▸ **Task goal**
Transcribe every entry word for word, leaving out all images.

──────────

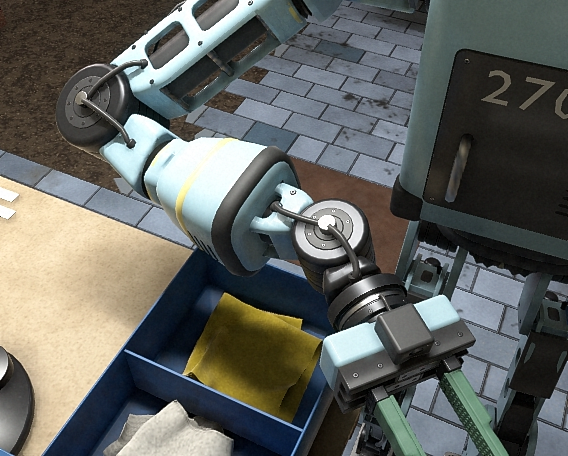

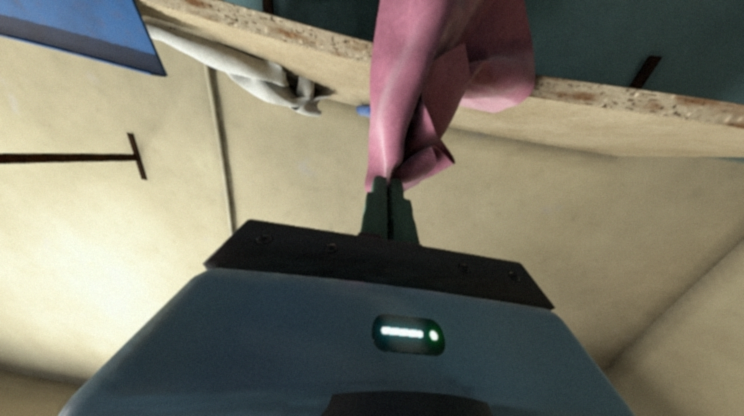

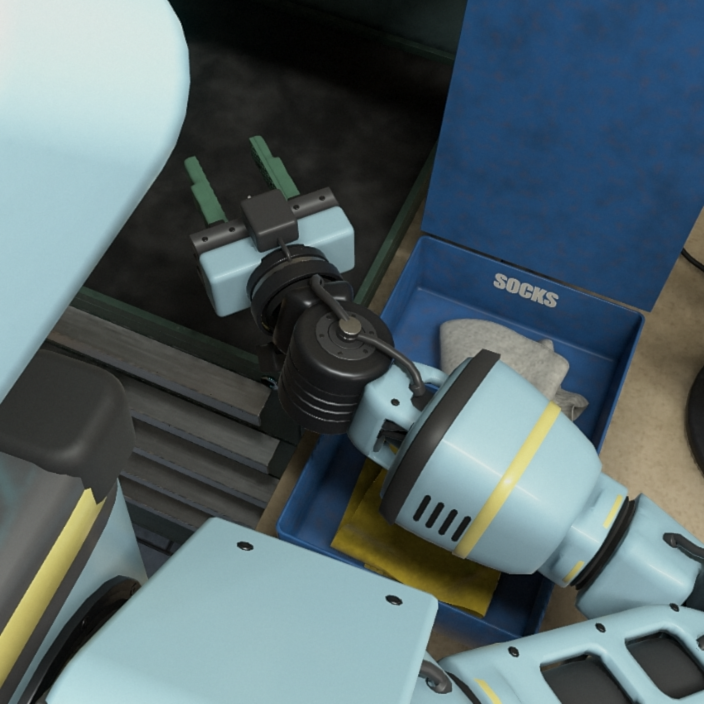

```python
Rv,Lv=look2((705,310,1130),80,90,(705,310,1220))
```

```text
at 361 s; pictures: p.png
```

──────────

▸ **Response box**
```python
Rv,Lv=look2((705,310,1130),80,90,(705,310,1220))
```

```text
at 361 s; pictures: p.png
```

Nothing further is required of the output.